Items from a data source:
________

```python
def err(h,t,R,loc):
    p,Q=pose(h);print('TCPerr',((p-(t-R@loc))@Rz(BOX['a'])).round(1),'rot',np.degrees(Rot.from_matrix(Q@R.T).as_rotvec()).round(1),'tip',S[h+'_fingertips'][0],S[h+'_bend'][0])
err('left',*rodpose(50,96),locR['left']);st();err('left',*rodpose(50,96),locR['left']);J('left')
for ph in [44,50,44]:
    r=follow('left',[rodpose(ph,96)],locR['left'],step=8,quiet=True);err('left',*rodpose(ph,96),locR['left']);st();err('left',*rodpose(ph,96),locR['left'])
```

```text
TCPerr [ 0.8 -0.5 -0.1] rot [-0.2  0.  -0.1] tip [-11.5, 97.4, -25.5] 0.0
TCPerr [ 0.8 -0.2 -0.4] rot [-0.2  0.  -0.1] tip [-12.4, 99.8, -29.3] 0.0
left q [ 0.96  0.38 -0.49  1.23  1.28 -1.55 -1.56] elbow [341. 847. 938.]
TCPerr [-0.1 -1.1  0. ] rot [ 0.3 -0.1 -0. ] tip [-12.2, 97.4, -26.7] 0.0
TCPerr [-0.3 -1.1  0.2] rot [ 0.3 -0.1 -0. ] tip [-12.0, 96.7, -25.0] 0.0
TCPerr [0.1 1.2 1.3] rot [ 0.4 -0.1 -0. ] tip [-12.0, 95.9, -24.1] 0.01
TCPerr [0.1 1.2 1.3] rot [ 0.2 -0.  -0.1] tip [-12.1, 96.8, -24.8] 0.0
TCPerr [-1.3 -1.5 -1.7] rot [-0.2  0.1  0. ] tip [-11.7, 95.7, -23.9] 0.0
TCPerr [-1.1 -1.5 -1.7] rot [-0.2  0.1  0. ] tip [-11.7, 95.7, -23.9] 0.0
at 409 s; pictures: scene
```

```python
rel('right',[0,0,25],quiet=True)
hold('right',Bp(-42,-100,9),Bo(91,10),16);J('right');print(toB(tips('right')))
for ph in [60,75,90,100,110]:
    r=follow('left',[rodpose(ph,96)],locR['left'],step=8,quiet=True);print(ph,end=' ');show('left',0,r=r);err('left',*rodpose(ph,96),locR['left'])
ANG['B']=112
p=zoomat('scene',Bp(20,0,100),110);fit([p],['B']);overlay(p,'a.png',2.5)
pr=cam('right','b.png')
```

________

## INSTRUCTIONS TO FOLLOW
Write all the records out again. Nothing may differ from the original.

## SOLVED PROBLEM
```python
def err(h,t,R,loc):
    p,Q=pose(h);print('TCPerr',((p-(t-R@loc))@Rz(BOX['a'])).round(1),'rot',np.degrees(Rot.from_matrix(Q@R.T).as_rotvec()).round(1),'tip',S[h+'_fingertips'][0],S[h+'_bend'][0])
err('left',*rodpose(50,96),locR['left']);st();err('left',*rodpose(50,96),locR['left']);J('left')
for ph in [44,50,44]:
    r=follow('left',[rodpose(ph,96)],locR['left'],step=8,quiet=True);err('left',*rodpose(ph,96),locR['left']);st();err('left',*rodpose(ph,96),locR['left'])
```

```text
TCPerr [ 0.8 -0.5 -0.1] rot [-0.2  0.  -0.1] tip [-11.5, 97.4, -25.5] 0.0
TCPerr [ 0.8 -0.2 -0.4] rot [-0.2  0.  -0.1] tip [-12.4, 99.8, -29.3] 0.0
left q [ 0.96  0.38 -0.49  1.23  1.28 -1.55 -1.56] elbow [341. 847. 938.]
TCPerr [-0.1 -1.1  0. ] rot [ 0.3 -0.1 -0. ] tip [-12.2, 97.4, -26.7] 0.0
TCPerr [-0.3 -1.1  0.2] rot [ 0.3 -0.1 -0. ] tip [-12.0, 96.7, -25.0] 0.0
TCPerr [0.1 1.2 1.3] rot [ 0.4 -0.1 -0. ] tip [-12.0, 95.9, -24.1] 0.01
TCPerr [0.1 1.2 1.3] rot [ 0.2 -0.  -0.1] tip [-12.1, 96.8, -24.8] 0.0
TCPerr [-1.3 -1.5 -1.7] rot [-0.2  0.1  0. ] tip [-11.7, 95.7, -23.9] 0.0
TCPerr [-1.1 -1.5 -1.7] rot [-0.2  0.1  0. ] tip [-11.7, 95.7, -23.9] 0.0
at 409 s; pictures: scene
```

```python
rel('right',[0,0,25],quiet=True)
hold('right',Bp(-42,-100,9),Bo(91,10),16);J('right');print(toB(tips('right')))
for ph in [60,75,90,100,110]:
    r=follow('left',[rodpose(ph,96)],locR['left'],step=8,quiet=True);print(ph,end=' ');show('left',0,r=r);err('left',*rodpose(ph,96),locR['left'])
ANG['B']=112
p=zoomat('scene',Bp(20,0,100),110);fit([p],['B']);overlay(p,'a.png',2.5)
pr=cam('right','b.png')
```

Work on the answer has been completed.